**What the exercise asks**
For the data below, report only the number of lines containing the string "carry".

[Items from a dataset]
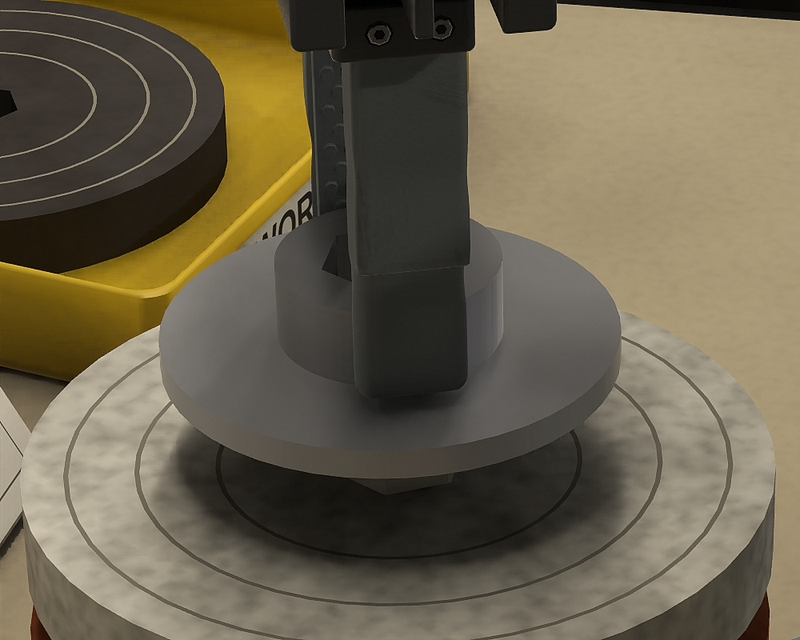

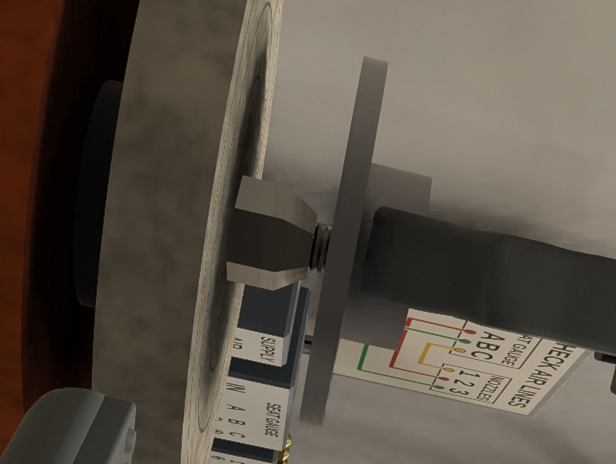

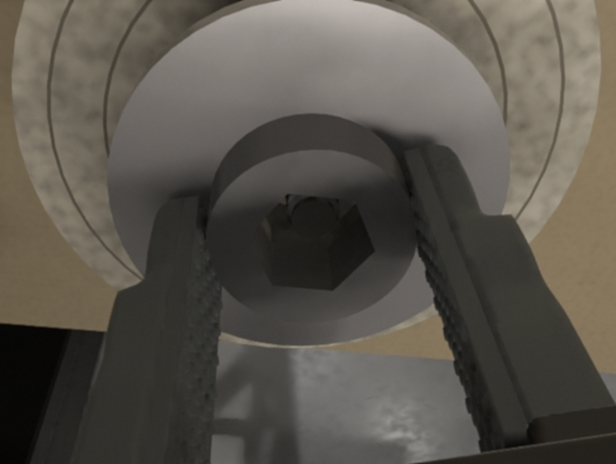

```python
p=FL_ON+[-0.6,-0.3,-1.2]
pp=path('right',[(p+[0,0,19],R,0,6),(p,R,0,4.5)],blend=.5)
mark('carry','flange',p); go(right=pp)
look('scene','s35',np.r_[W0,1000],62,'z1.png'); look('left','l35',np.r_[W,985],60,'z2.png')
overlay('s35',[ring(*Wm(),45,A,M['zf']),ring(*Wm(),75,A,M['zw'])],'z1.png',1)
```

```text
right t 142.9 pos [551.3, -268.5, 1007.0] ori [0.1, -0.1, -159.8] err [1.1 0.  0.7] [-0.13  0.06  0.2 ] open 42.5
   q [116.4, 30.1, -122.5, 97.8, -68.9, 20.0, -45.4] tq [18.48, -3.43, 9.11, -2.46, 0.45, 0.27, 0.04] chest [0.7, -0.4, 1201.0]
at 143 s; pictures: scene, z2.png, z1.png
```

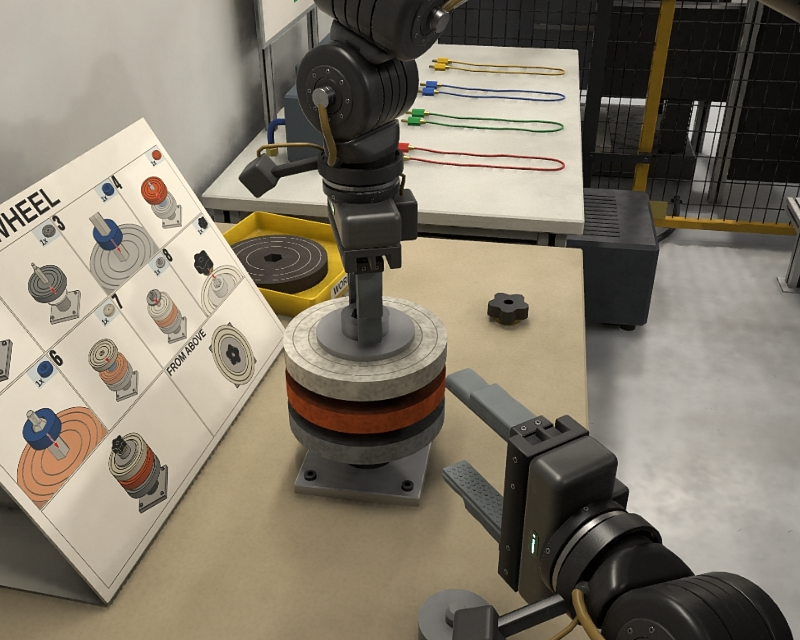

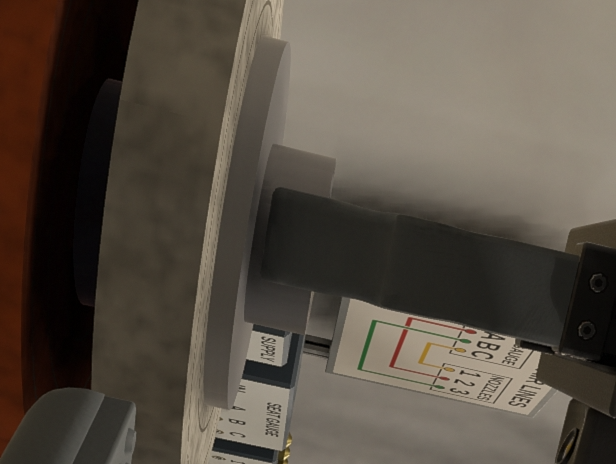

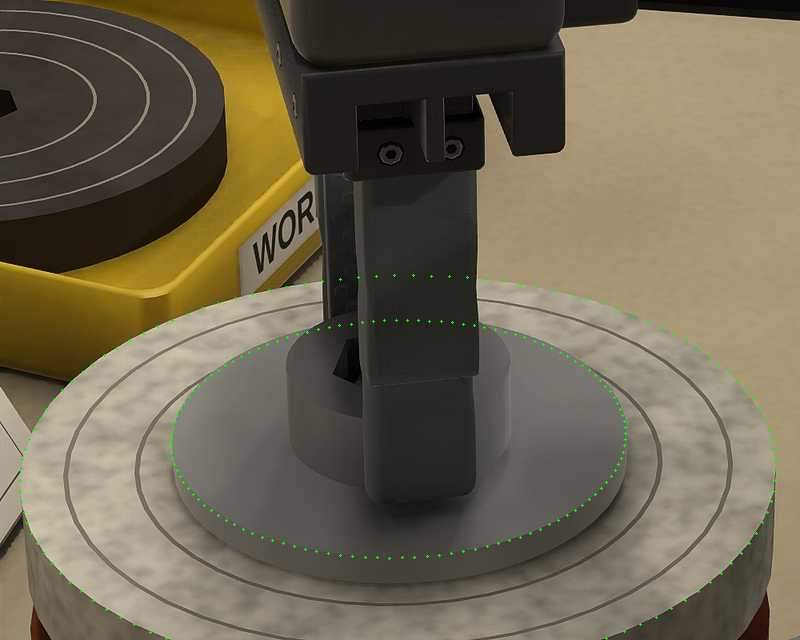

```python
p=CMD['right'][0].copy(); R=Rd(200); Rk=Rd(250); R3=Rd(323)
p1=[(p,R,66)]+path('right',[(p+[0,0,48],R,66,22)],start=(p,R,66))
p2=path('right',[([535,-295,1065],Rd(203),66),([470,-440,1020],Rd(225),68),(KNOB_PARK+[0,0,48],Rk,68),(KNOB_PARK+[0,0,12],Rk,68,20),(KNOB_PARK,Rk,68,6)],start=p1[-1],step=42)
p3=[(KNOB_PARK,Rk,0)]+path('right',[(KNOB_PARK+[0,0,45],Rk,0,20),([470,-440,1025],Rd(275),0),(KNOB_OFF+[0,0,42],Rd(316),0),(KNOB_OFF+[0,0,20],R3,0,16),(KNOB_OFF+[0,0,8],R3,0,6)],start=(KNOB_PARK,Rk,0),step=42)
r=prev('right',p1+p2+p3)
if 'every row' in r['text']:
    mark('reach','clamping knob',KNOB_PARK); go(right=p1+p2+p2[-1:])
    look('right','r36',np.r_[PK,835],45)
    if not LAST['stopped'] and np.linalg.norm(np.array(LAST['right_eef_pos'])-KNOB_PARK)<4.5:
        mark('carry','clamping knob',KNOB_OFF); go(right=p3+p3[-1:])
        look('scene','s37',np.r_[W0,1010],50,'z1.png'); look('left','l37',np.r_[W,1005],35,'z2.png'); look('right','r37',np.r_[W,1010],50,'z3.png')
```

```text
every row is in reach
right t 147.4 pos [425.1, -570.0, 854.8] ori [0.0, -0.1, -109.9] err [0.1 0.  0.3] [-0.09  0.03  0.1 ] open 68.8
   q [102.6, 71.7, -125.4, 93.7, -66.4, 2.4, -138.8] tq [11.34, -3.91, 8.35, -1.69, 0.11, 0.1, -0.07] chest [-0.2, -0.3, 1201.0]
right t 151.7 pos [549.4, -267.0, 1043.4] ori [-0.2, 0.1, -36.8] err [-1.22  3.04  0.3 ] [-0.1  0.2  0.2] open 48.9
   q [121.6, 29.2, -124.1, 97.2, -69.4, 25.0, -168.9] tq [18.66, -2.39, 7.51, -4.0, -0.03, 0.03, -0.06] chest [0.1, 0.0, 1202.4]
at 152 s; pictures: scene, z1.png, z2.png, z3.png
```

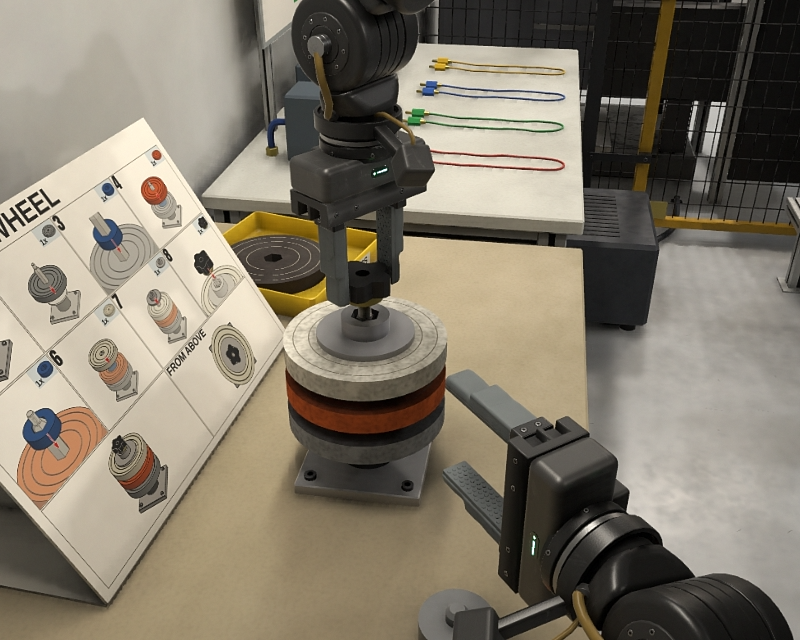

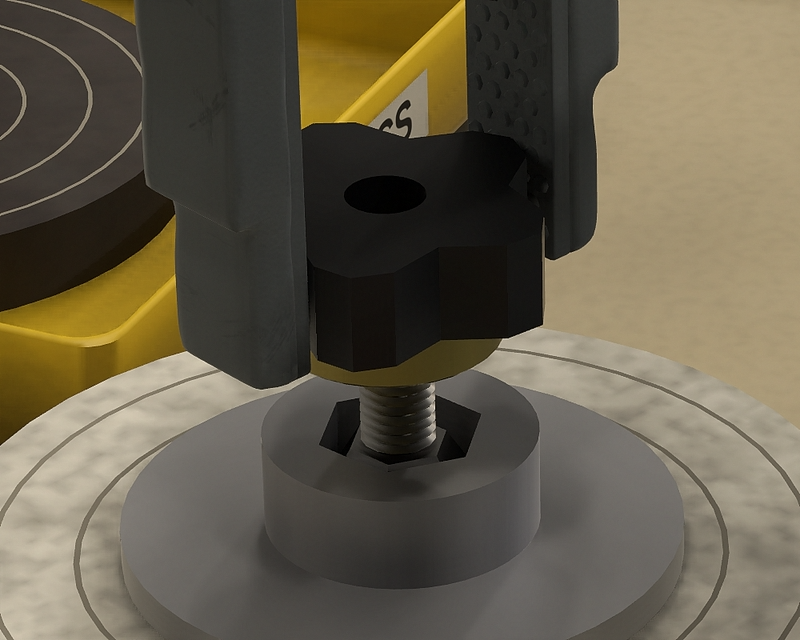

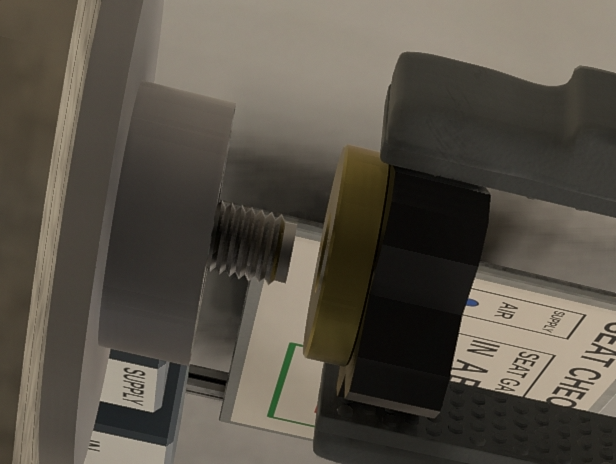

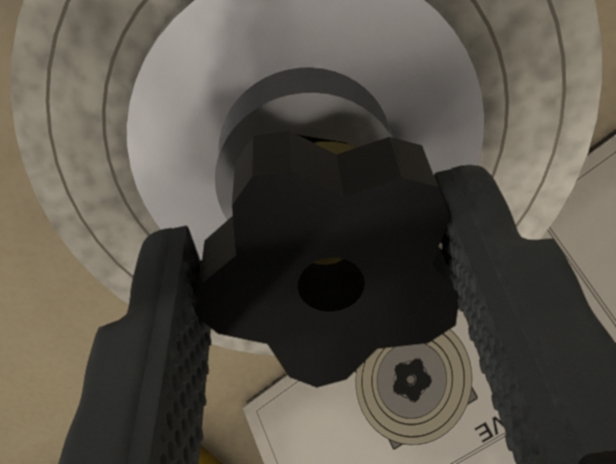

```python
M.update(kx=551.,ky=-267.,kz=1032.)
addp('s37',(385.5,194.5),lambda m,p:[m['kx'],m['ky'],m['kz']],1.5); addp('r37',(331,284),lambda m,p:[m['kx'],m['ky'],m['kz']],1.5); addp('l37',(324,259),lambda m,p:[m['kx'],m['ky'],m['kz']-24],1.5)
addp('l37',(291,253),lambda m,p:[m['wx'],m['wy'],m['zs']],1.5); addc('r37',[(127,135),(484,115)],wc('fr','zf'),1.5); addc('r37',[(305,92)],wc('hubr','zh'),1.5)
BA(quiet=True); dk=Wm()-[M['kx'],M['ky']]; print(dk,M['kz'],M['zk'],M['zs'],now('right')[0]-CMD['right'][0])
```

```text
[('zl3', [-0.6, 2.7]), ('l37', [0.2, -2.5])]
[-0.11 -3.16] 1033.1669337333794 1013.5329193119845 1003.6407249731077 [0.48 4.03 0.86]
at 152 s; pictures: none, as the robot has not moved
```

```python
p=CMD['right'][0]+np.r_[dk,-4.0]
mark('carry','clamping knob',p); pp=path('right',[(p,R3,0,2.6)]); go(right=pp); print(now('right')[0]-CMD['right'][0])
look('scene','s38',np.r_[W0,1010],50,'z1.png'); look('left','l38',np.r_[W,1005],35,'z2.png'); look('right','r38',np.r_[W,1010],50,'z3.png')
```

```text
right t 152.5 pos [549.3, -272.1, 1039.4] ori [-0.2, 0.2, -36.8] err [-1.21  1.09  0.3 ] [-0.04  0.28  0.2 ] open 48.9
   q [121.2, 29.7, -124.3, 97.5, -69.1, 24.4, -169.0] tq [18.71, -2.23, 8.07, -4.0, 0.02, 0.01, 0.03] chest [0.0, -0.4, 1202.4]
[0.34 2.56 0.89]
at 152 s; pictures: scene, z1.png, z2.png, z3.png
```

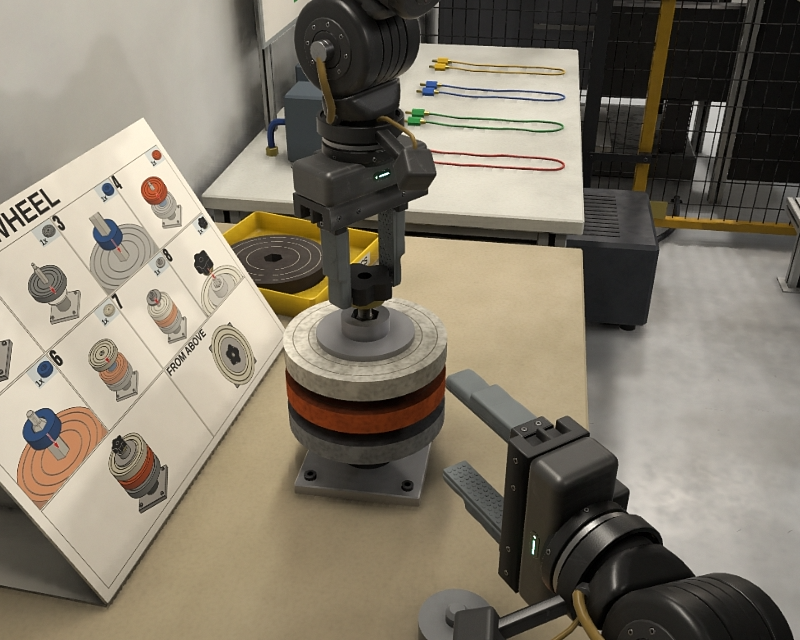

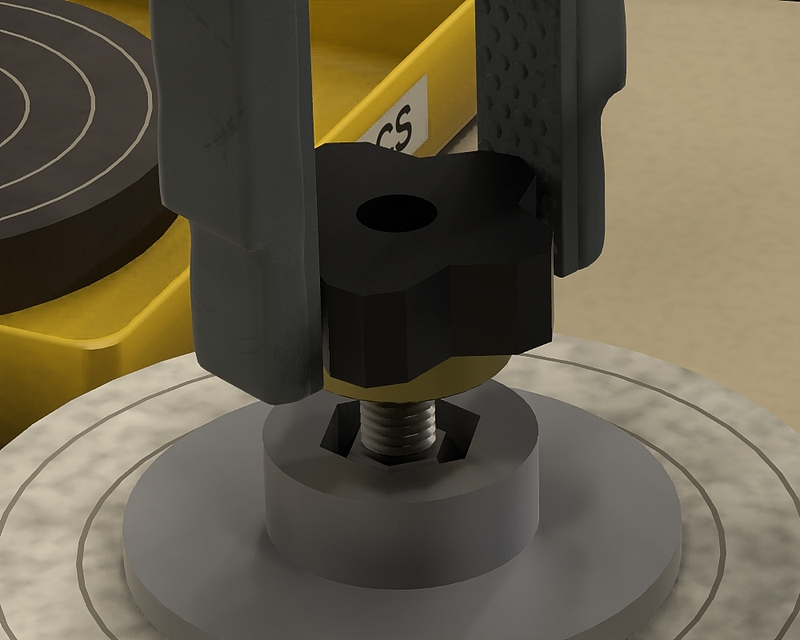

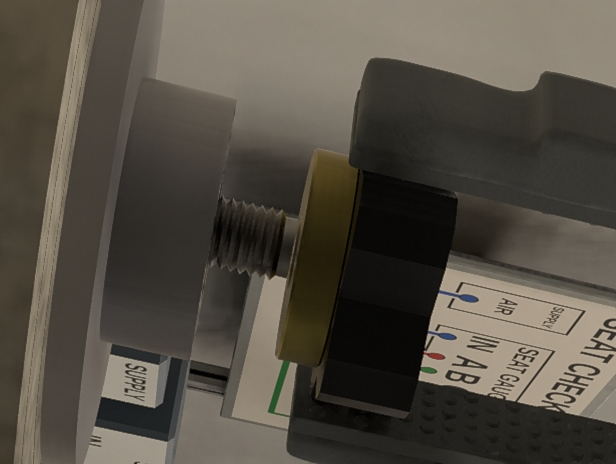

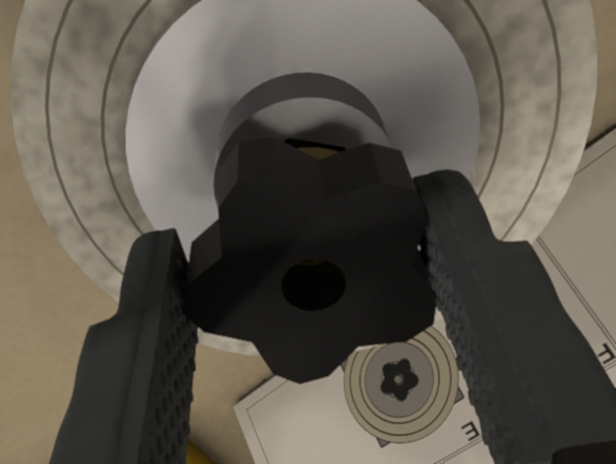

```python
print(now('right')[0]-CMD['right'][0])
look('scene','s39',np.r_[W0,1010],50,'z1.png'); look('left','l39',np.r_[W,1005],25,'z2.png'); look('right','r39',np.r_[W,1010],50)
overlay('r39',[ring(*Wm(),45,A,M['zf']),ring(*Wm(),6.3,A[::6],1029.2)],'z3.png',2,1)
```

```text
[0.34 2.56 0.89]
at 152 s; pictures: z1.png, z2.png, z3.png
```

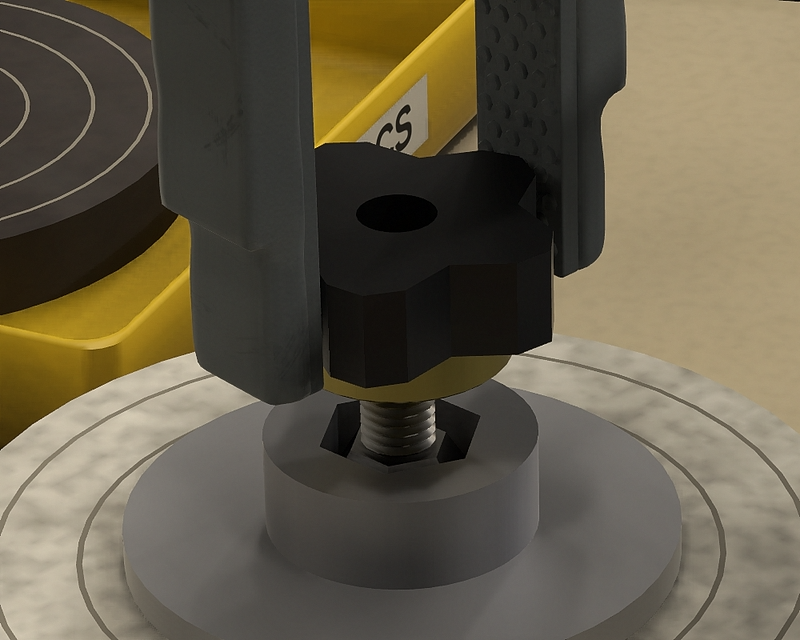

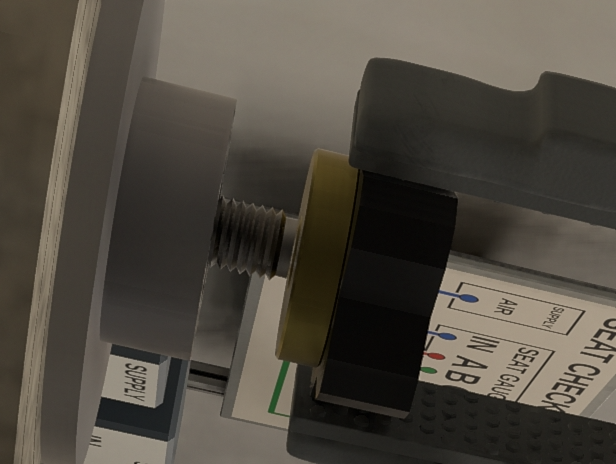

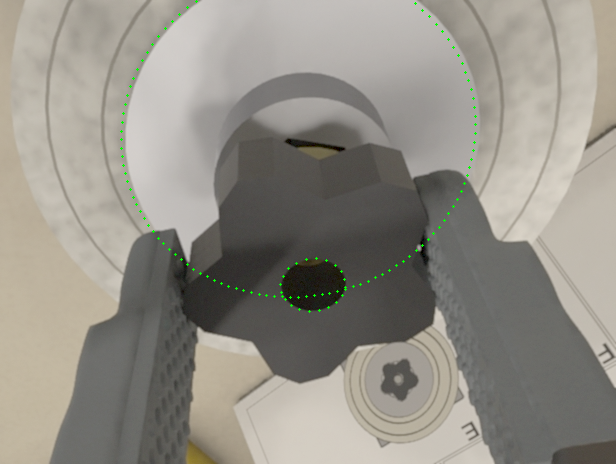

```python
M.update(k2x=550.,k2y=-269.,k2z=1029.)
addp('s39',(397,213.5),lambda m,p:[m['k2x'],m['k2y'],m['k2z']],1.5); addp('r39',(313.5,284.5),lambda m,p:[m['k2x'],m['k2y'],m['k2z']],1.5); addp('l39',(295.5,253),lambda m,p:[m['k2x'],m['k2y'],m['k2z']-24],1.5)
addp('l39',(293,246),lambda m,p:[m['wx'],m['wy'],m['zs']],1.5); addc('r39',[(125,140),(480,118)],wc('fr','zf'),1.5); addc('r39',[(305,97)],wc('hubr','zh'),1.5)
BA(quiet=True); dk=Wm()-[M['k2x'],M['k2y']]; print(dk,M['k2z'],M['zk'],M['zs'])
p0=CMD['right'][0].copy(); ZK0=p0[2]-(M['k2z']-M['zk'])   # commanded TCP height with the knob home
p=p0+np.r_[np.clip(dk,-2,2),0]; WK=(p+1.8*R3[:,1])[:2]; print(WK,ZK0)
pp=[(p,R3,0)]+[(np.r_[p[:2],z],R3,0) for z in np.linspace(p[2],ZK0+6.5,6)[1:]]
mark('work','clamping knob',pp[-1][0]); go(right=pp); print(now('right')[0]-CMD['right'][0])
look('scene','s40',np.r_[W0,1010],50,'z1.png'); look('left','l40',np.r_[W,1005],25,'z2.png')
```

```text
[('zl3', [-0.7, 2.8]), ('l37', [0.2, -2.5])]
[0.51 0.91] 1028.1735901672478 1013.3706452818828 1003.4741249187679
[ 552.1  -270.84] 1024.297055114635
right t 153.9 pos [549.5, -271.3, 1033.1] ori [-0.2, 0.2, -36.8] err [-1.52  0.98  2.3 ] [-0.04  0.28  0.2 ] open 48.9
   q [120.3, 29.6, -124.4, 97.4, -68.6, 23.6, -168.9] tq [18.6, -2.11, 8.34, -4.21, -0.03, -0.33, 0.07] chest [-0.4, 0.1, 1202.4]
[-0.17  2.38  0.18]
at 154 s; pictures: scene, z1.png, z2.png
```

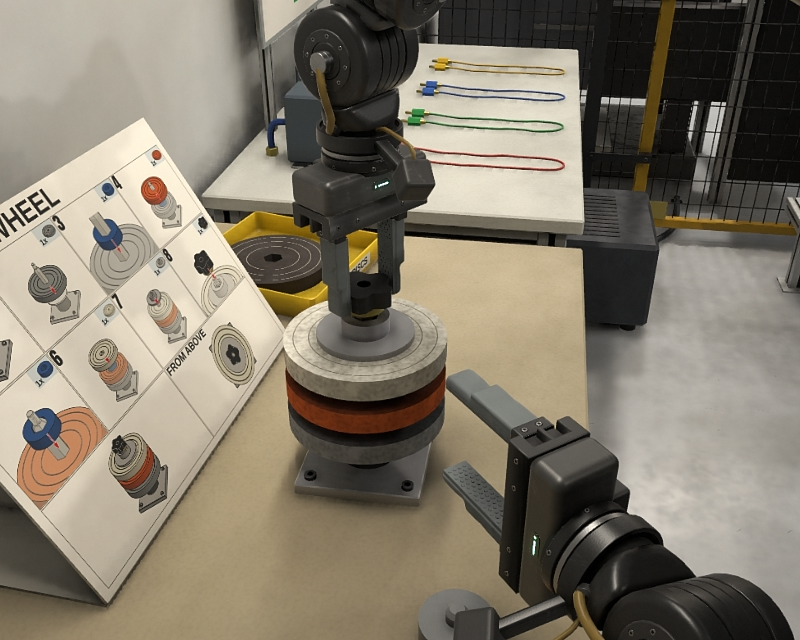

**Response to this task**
3